I had several discussions with the other teams and found two acceptable solutions : CAN and USB. While CAN is really designed for these kind of application, you need external component to interface the micro-controller to the bus. With USB, all our board, based on the Raspberry Pi Pico (RP2024) were compatible.
Going to the USB solution
USB works with a host and devices on the bus. While working with USB device is rather straight-forward, developing the USB host part was more complexe:
- When you connect the host to the device, you can’t power it by its USB port.
- When you connect the host to the device, you can’t have your feedback through the USB port
That’s a lot of cables. And wait, it’s not finished!
We want some logs
Since I had to design a new board which would be at the hearth of the robot, I wanted to be able to log nearly every thing that happen on the robot. So I added a SD Cart reader.
Going into Kicad
There things are quite simple:
- A power circuit
- A SD card reader
- A USB to UART converter
When you design a board and you have free pins on your micro-controller, what do you do? You add LED! Well, now it’s just too easy, with just one pin and can drive as many Neopixel as you want…
I really enjoy design this board. In fact it’s a quite simple board, but I took my time, ask and follow advises on the Eurobot forum:
- I changed the type of SD card reader
- I added one SMC capacitor for every Neopixel LED
- I changed the size of the capacitor, because I mixed inch and metric sizes.

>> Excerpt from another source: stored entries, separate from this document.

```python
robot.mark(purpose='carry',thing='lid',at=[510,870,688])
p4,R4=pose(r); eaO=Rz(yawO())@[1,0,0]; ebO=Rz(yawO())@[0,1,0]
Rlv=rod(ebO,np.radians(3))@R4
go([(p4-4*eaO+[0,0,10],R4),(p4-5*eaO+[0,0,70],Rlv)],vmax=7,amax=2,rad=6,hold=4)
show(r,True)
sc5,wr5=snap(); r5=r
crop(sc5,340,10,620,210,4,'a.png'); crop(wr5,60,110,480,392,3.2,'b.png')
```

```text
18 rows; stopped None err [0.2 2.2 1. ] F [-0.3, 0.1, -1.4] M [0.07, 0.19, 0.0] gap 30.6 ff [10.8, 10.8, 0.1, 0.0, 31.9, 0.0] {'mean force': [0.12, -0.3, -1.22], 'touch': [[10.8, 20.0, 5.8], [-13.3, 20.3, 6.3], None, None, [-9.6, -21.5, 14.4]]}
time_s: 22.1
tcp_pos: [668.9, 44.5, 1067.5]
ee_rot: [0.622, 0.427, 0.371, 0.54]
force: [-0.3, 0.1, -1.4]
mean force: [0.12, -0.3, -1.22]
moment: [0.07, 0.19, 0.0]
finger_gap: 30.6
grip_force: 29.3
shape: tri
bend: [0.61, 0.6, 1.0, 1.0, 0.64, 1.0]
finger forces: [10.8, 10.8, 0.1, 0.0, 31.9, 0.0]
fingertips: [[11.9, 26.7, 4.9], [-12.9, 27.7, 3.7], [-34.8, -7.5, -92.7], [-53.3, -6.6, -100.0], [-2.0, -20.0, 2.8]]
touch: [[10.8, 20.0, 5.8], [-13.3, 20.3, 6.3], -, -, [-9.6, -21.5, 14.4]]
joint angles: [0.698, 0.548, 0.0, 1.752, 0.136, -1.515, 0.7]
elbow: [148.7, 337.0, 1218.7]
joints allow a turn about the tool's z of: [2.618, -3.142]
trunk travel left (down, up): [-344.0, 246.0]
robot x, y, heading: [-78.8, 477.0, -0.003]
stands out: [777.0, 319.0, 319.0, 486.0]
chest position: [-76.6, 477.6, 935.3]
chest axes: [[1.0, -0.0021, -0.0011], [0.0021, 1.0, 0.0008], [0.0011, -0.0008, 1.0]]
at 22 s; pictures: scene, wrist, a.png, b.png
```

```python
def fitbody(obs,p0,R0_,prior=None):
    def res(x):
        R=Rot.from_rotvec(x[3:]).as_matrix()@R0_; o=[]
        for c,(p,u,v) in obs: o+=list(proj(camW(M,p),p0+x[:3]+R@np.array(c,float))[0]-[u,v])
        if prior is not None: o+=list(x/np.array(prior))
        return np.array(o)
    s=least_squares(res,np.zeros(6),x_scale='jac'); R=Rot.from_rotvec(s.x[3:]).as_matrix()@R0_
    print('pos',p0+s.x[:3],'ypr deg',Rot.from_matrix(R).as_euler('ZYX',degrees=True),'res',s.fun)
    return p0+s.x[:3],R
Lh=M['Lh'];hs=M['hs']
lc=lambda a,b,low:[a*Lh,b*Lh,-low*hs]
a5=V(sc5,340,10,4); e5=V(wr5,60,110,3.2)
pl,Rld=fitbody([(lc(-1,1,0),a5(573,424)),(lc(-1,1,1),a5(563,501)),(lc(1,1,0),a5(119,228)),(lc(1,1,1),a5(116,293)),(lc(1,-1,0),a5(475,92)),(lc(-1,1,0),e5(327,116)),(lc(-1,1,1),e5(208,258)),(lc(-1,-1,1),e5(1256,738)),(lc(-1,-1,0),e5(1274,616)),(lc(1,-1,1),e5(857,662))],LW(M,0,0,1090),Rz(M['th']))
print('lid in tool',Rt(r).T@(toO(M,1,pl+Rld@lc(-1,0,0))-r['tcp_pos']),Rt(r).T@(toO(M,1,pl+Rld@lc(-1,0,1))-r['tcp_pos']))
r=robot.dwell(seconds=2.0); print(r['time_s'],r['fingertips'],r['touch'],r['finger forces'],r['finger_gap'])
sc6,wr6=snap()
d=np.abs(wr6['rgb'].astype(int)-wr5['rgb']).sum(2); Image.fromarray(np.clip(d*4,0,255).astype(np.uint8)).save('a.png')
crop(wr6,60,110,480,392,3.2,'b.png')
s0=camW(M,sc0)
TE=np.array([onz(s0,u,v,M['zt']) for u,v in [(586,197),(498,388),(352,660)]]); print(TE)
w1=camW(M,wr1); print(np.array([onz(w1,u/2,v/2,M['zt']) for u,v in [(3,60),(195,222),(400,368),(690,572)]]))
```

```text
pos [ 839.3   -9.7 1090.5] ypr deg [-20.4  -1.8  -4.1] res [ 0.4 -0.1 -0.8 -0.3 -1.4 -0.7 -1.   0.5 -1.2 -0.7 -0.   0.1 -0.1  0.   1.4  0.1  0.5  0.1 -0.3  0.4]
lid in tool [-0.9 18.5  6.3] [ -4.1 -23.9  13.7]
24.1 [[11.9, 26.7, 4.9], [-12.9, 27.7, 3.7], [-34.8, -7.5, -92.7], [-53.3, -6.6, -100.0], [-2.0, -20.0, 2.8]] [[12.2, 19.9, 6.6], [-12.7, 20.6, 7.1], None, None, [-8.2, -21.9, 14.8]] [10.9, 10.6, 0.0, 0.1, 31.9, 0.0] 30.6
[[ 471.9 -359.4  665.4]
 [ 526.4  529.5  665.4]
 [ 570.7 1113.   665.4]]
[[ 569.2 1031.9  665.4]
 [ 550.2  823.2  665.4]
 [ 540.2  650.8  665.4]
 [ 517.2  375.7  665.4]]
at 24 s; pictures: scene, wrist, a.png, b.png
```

- I change the shape of the board to have round corners
- I added the allowable input voltage next to the power input connect
- I moved away the LED from the mounting holes
- I change the hole to have metallic rings around the holes
Here is the final version
This board was made with Kicad. I like to work with open source software. Some are just OK, some are great and some are top-notch software. I think Kicad is in the last category
!
Thank you Aisler for supporting Kicad !
This board was quite simple, I got advice from several people so there is no big fail here. My main regret is to not have indicated the polarity on the sillkscreen near the power connector.
Thanks to this board, I was able to deep dive into the usage of USB and here are my main advises:
- Read USB in a nutshell
- Identify clearly the USB class you are going to use
- Use TinyUSB
- To read and write files FsFAT is your friend.
- USB mass storage is slow, don’t use a USB stick to store your data, use a SD Card with the SDIO protocol
And the board is so nice compare to the original breadboard !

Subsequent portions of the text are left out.